I built a simple application with the latest milestones of Roo and
GWT. It's extremely fast to build an initial scaffold (CRUD for all
entities), but I'm not sure how easy it is to customize it for real
world usage. When skimming the generated sources I saw A LOT of
artifacts, which I don't feel comfortable with because it means that
although "officially" my code is not coupled with Roo, if I were to
drop it I would have to manage all these generated artifacts myself.

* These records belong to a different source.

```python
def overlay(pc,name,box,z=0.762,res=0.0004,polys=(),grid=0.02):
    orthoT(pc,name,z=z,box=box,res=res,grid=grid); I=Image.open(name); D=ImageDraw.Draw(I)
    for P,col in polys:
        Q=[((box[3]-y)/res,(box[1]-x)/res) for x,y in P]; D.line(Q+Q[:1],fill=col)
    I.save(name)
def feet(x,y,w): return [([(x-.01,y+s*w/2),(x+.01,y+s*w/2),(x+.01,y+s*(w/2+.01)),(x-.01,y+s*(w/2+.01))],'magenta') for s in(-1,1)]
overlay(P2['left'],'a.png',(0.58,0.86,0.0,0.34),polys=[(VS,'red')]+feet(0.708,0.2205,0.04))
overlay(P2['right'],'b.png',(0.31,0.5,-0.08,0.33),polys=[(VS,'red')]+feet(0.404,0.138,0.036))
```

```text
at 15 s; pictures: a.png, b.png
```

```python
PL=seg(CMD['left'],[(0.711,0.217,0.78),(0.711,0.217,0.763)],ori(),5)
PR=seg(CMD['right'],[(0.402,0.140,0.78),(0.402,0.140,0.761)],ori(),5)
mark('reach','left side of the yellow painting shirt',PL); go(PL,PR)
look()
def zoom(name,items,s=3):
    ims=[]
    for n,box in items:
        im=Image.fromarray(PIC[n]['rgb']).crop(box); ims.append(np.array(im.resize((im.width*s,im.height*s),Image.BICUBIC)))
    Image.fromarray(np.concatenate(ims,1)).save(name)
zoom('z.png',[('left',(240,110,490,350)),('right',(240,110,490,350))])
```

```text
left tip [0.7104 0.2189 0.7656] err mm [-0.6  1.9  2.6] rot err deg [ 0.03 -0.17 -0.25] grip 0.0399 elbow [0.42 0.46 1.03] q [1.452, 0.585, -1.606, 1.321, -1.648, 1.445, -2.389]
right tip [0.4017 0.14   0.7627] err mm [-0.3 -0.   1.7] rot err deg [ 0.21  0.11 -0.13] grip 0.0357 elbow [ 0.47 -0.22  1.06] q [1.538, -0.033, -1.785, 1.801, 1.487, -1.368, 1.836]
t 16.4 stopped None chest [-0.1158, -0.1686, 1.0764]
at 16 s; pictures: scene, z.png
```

As I understand from the generated code, It looks like the client-side
model is mapped to the server-side persistent model, which is good on
one hand because using the same model on both sides is a bad practice
for GWT-RPC, but on the other hand such "mapping" seems less safe in
the scope of type-safety. Also it looked like client-side operations
are mapped to server-side queries using strings, which is not type-
safe at all.
We should wait for some documentation before hypothesizing, but from
what it seems to me the GWT 2.1 MVP is quite different than GWTP (and
from GWT-MVP), and is not targeted to the same audience. I would say
it is targeted to developers who want to develop Spring-GWT
applications in a Grails/RoR way.
Personally I think I will use GWTP for the overall application
framework ("pages", tabs, code-splitting) and the GWT 2.1 data widgets
for the parts that make sense (search, sort, filter, browse).
My 2 cents...
Gabriel
On May 21, 7:16 am, Philippe Beaudoin <
philippe.beaud...@gmail.com>
wrote:
> I've seen it yes. You bet I'm curious... But it's very poorly
> documented for the moment. (Activities? ActivityManager?
> RequestFactories? Hmmm...) It also look like it will use a lot of
> automated code generation, and I'm not a huge fan of adding layers in
> my compilation process. I think Christian has experimented with Spring
> Roo a little, maybe he could tell us about it? Anyway, we'll wait and
> see.
>
> That being said, support for GWTP is not compromised in any way, since
> it's being actively used in a number of projects, so don't hesitate to
> us it in your project. For all I know, it's still the best MVP
> framework out there. ;) We will also make everything we can so that
> any cool new feature works with GWTP (like this server-side speed
> tracer, yummy!).
>
> Cheers,
>
> Philippe
>
> >
http://code.google.com/webtoolkit/doc/latest/ReleaseNotes.html#MVP_Fr...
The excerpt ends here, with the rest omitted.